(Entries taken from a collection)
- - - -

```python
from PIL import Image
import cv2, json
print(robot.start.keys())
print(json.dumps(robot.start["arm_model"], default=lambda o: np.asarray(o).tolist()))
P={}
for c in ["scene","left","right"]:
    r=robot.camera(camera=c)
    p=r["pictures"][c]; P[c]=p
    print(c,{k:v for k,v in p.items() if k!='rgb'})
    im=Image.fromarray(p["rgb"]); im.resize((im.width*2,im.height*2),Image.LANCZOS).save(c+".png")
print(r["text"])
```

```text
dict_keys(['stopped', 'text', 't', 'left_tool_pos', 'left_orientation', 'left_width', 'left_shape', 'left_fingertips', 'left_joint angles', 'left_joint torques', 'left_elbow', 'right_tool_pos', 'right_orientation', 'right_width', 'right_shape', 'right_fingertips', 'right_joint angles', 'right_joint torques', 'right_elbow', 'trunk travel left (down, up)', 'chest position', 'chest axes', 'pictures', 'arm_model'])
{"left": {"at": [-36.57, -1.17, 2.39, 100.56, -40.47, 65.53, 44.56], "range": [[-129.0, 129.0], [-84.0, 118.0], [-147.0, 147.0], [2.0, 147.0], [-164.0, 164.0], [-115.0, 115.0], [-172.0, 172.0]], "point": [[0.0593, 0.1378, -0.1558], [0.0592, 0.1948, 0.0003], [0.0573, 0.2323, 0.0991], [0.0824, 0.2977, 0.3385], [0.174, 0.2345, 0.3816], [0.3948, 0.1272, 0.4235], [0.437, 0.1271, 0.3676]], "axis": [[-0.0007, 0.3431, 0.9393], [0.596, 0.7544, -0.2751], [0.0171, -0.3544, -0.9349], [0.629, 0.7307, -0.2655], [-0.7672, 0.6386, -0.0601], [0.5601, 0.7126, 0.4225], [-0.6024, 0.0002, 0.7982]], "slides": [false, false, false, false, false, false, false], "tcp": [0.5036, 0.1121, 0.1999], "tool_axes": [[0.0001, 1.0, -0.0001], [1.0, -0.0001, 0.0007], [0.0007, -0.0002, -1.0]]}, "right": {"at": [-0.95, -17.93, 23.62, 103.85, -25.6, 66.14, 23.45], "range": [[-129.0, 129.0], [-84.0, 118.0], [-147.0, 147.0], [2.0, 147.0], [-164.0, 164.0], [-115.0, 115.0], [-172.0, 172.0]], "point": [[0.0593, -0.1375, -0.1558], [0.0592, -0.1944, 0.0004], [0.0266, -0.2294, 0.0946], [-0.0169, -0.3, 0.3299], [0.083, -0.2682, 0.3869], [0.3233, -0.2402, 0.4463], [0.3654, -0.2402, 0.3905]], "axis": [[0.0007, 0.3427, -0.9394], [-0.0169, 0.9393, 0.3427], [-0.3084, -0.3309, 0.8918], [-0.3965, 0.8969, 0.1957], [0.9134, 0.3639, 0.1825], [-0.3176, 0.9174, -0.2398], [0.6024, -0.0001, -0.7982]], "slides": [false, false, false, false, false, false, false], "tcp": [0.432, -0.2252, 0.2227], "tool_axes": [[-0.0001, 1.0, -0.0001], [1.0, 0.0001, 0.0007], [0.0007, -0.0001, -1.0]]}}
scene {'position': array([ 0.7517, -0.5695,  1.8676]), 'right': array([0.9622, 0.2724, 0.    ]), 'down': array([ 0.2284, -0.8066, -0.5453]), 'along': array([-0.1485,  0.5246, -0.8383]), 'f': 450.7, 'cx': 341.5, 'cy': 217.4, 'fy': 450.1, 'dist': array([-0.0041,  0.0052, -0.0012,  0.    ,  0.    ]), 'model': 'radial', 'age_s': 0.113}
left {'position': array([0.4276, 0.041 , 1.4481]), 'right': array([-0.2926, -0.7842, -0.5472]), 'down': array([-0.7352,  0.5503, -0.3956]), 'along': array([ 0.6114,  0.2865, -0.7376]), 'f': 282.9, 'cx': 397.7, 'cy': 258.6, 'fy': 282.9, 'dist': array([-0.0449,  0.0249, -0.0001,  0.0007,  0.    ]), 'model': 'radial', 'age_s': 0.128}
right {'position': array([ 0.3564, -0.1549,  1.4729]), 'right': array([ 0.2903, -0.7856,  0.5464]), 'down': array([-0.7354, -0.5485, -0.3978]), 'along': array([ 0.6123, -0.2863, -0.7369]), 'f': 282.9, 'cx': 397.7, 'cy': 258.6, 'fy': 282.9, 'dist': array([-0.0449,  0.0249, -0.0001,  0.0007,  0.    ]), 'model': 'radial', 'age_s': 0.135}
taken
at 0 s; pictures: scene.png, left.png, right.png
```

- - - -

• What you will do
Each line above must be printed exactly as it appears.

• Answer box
```python
from PIL import Image
import cv2, json
print(robot.start.keys())
print(json.dumps(robot.start["arm_model"], default=lambda o: np.asarray(o).tolist()))
P={}
for c in ["scene","left","right"]:
    r=robot.camera(camera=c)
    p=r["pictures"][c]; P[c]=p
    print(c,{k:v for k,v in p.items() if k!='rgb'})
    im=Image.fromarray(p["rgb"]); im.resize((im.width*2,im.height*2),Image.LANCZOS).save(c+".png")
print(r["text"])
```

```text
dict_keys(['stopped', 'text', 't', 'left_tool_pos', 'left_orientation', 'left_width', 'left_shape', 'left_fingertips', 'left_joint angles', 'left_joint torques', 'left_elbow', 'right_tool_pos', 'right_orientation', 'right_width', 'right_shape', 'right_fingertips', 'right_joint angles', 'right_joint torques', 'right_elbow', 'trunk travel left (down, up)', 'chest position', 'chest axes', 'pictures', 'arm_model'])
{"left": {"at": [-36.57, -1.17, 2.39, 100.56, -40.47, 65.53, 44.56], "range": [[-129.0, 129.0], [-84.0, 118.0], [-147.0, 147.0], [2.0, 147.0], [-164.0, 164.0], [-115.0, 115.0], [-172.0, 172.0]], "point": [[0.0593, 0.1378, -0.1558], [0.0592, 0.1948, 0.0003], [0.0573, 0.2323, 0.0991], [0.0824, 0.2977, 0.3385], [0.174, 0.2345, 0.3816], [0.3948, 0.1272, 0.4235], [0.437, 0.1271, 0.3676]], "axis": [[-0.0007, 0.3431, 0.9393], [0.596, 0.7544, -0.2751], [0.0171, -0.3544, -0.9349], [0.629, 0.7307, -0.2655], [-0.7672, 0.6386, -0.0601], [0.5601, 0.7126, 0.4225], [-0.6024, 0.0002, 0.7982]], "slides": [false, false, false, false, false, false, false], "tcp": [0.5036, 0.1121, 0.1999], "tool_axes": [[0.0001, 1.0, -0.0001], [1.0, -0.0001, 0.0007], [0.0007, -0.0002, -1.0]]}, "right": {"at": [-0.95, -17.93, 23.62, 103.85, -25.6, 66.14, 23.45], "range": [[-129.0, 129.0], [-84.0, 118.0], [-147.0, 147.0], [2.0, 147.0], [-164.0, 164.0], [-115.0, 115.0], [-172.0, 172.0]], "point": [[0.0593, -0.1375, -0.1558], [0.0592, -0.1944, 0.0004], [0.0266, -0.2294, 0.0946], [-0.0169, -0.3, 0.3299], [0.083, -0.2682, 0.3869], [0.3233, -0.2402, 0.4463], [0.3654, -0.2402, 0.3905]], "axis": [[0.0007, 0.3427, -0.9394], [-0.0169, 0.9393, 0.3427], [-0.3084, -0.3309, 0.8918], [-0.3965, 0.8969, 0.1957], [0.9134, 0.3639, 0.1825], [-0.3176, 0.9174, -0.2398], [0.6024, -0.0001, -0.7982]], "slides": [false, false, false, false, false, false, false], "tcp": [0.432, -0.2252, 0.2227], "tool_axes": [[-0.0001, 1.0, -0.0001], [1.0, 0.0001, 0.0007], [0.0007, -0.0001, -1.0]]}}
scene {'position': array([ 0.7517, -0.5695,  1.8676]), 'right': array([0.9622, 0.2724, 0.    ]), 'down': array([ 0.2284, -0.8066, -0.5453]), 'along': array([-0.1485,  0.5246, -0.8383]), 'f': 450.7, 'cx': 341.5, 'cy': 217.4, 'fy': 450.1, 'dist': array([-0.0041,  0.0052, -0.0012,  0.    ,  0.    ]), 'model': 'radial', 'age_s': 0.113}
left {'position': array([0.4276, 0.041 , 1.4481]), 'right': array([-0.2926, -0.7842, -0.5472]), 'down': array([-0.7352,  0.5503, -0.3956]), 'along': array([ 0.6114,  0.2865, -0.7376]), 'f': 282.9, 'cx': 397.7, 'cy': 258.6, 'fy': 282.9, 'dist': array([-0.0449,  0.0249, -0.0001,  0.0007,  0.    ]), 'model': 'radial', 'age_s': 0.128}
right {'position': array([ 0.3564, -0.1549,  1.4729]), 'right': array([ 0.2903, -0.7856,  0.5464]), 'down': array([-0.7354, -0.5485, -0.3978]), 'along': array([ 0.6123, -0.2863, -0.7369]), 'f': 282.9, 'cx': 397.7, 'cy': 258.6, 'fy': 282.9, 'dist': array([-0.0449,  0.0249, -0.0001,  0.0007,  0.    ]), 'model': 'radial', 'age_s': 0.135}
taken
at 0 s; pictures: scene.png, left.png, right.png
```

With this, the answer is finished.